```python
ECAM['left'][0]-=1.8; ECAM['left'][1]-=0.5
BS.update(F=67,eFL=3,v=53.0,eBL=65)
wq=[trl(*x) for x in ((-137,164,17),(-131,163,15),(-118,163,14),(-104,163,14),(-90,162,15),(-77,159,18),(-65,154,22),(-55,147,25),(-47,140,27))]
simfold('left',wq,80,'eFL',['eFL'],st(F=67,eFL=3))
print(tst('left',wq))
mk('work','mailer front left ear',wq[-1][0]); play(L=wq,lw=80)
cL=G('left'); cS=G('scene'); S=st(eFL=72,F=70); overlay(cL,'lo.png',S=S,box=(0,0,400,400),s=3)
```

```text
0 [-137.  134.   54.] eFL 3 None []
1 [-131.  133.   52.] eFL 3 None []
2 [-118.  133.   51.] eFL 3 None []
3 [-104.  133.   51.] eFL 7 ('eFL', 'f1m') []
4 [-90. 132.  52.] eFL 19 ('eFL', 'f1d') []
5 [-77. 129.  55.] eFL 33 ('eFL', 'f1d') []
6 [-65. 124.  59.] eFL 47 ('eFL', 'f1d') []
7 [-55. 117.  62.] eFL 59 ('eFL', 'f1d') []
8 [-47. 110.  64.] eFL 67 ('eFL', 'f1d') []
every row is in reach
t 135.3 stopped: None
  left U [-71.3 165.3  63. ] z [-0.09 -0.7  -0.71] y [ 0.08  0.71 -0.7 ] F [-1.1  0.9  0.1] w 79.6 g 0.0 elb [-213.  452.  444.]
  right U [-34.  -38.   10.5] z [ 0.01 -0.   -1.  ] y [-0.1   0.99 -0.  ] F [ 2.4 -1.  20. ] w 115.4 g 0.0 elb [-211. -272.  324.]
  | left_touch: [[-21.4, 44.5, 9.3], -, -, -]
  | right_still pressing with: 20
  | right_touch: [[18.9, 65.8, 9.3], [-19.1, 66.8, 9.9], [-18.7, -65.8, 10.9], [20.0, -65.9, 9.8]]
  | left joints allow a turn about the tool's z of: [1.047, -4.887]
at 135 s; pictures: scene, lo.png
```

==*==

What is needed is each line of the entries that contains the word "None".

0 [-137.  134.   54.] eFL 3 None []
1 [-131.  133.   52.] eFL 3 None []
2 [-118.  133.   51.] eFL 3 None []
t 135.3 stopped: None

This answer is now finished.